葛巻氏(以下、敬称略):当社(EventHub)はイベントマーケティングの価値を最大化し、イベントを効率的に行うことを支援するプラットフォームを提供しています。私はこのプラットフォームのプロダクトマネジメントに携わっているのですが、職務をこなすうえでは、なぜ、そのプロダクトをつくるのか、それによってどのような価値を提供するかの「WHY(なぜ)」、ないしはビジョン、パーパスを明確化し、プロダクトづくりをともに進めるメンバー全員と共有することを大切にしています。

鈴木:なるほど、葛巻さんがマネージしているプロダクトと田中さんのそれとではタイプが異なりますが、プロダクトづくりにかかわるメンバー全員とのビジョンの共有を重視している点は同じといえますね。そこで気になるのですが、EventHubではプロダクトのビジョンをどのように決めているのでしょうか。
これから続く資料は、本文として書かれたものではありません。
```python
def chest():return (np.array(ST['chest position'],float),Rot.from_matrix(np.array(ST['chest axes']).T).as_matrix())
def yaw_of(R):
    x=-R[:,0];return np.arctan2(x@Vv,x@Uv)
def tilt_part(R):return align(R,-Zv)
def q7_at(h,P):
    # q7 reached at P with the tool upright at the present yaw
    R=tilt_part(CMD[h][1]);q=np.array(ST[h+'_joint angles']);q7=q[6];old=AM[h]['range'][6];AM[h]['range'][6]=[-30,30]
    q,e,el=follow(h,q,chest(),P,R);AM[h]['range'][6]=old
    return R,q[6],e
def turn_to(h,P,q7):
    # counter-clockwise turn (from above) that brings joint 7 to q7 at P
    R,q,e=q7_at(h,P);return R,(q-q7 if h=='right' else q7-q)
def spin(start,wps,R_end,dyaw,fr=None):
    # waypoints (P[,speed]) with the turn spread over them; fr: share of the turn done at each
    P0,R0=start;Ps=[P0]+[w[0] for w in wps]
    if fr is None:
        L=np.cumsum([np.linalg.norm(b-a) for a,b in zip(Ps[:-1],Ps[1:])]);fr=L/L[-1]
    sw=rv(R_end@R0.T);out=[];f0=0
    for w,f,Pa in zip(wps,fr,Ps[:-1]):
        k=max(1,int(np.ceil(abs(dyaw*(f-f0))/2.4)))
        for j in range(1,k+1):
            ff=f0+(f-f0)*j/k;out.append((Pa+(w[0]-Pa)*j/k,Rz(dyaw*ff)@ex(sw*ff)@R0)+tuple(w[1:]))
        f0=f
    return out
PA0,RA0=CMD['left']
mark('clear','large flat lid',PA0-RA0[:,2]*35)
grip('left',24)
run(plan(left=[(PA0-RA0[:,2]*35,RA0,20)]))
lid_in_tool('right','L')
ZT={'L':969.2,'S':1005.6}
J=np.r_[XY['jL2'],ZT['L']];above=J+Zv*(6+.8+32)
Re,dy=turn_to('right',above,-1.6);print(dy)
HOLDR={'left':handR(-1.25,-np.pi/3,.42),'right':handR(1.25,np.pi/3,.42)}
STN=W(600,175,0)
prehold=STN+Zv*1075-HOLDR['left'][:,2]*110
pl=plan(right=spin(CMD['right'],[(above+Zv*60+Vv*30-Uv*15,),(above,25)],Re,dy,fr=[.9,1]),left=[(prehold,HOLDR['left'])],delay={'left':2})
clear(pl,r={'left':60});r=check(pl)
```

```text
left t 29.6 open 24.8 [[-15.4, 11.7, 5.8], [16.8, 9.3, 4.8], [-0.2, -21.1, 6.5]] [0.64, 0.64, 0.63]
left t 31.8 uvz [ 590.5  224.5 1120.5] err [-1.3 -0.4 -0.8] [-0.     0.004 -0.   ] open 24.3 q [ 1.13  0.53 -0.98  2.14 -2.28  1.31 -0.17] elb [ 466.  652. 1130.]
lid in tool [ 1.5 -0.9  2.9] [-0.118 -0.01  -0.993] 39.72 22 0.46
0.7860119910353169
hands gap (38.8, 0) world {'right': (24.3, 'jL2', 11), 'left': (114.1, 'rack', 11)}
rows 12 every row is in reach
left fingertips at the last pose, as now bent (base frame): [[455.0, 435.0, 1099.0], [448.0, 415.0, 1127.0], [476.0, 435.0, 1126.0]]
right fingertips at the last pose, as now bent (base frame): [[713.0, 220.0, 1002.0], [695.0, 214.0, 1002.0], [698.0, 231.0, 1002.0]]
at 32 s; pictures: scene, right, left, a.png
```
葛巻:ケース・バイ・ケースですが、プロダクトづくりに関わるメンバー全員でビジョンやパーパス、コンセプトを描いていくのが良いと感じています。というのも、そうするほうが、メンバー全員の理解と合意がスピーディに確立できるからです。実のところ、マネジメント側で決めたビジョンやパーパス、さらにはコンセプトを細かいニュアンスまでメンバー全員に伝えて理解してもらい、合意を得るまでには相当の手間と時間を要するのが通常です。ですので、メンバー全員で納得するまで議論し、ビジョンやパーパス、コンセプトを決めていったほうが、結果的には物事がスムーズに、かつスピーディに進められるのです。

鈴木:そのようにしてメンバー全員とビジョン、パーパス、コンセプトを共有することの価値を、どのように感じていますか。
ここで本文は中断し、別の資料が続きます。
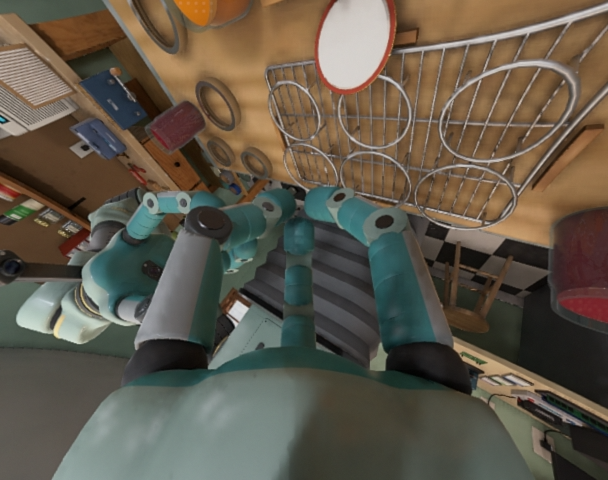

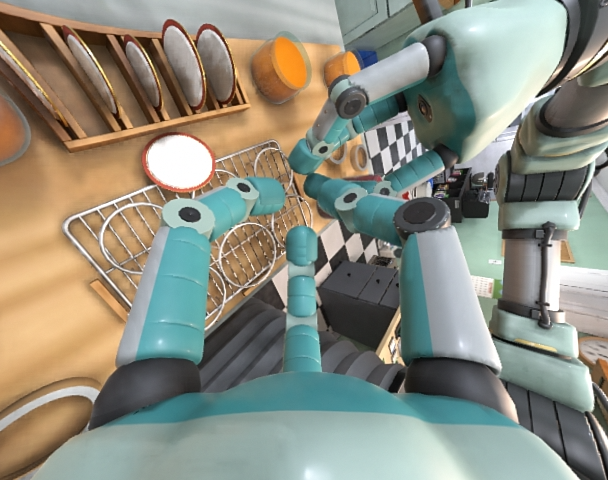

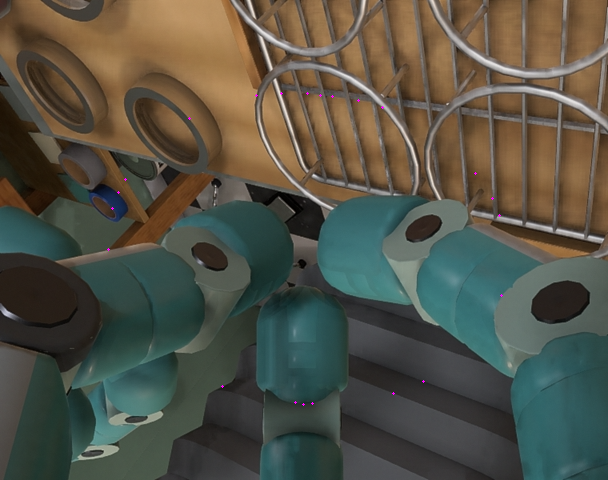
葛巻:プロダクトづくりや、改革、改善に取り組んでいると、当初はメンバー全員が同じ方向を向いていたにもかかわらず、いつの間にか、各人の向いている方向がバラバラになることがよくあります。理由は、自分に課せられた目標の達成だけにとらわれるようになるためです。
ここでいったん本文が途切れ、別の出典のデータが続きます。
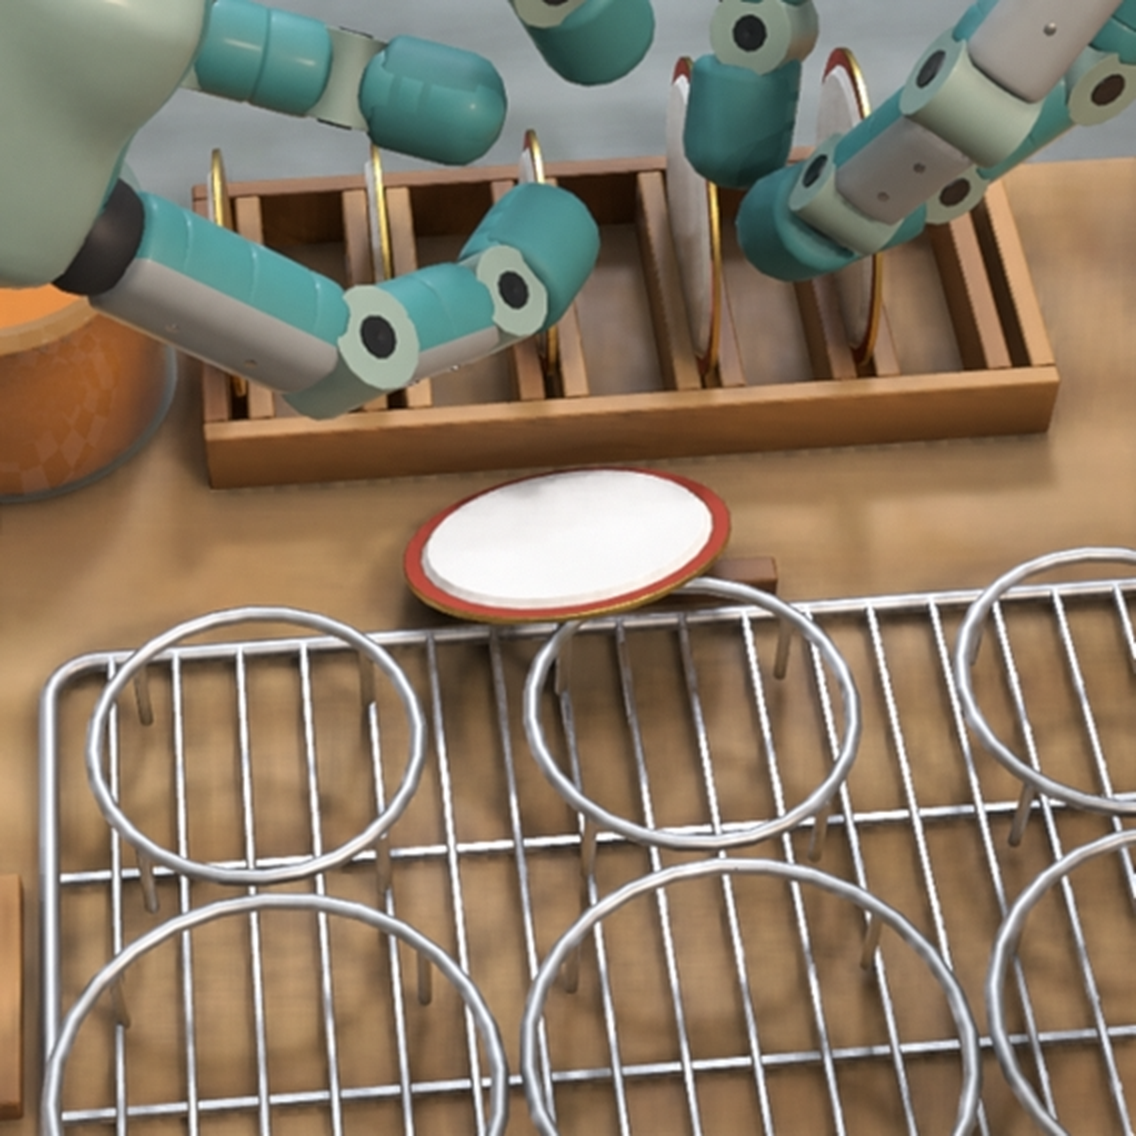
そのようなときに大切になるのが、すべてのメンバーに大元のビジョン、パーパス、コンセプトに立ち戻ってもらい、自分たちが本来目指すべきものは何か、自分がしていることは当初定めたビジョンやパーパス、コンセプトと合致しているのかを確認してもらうことです。そのためにも、ビジョン、パーパス、コンセプトの共有と共通理解の確立は不可欠といえます。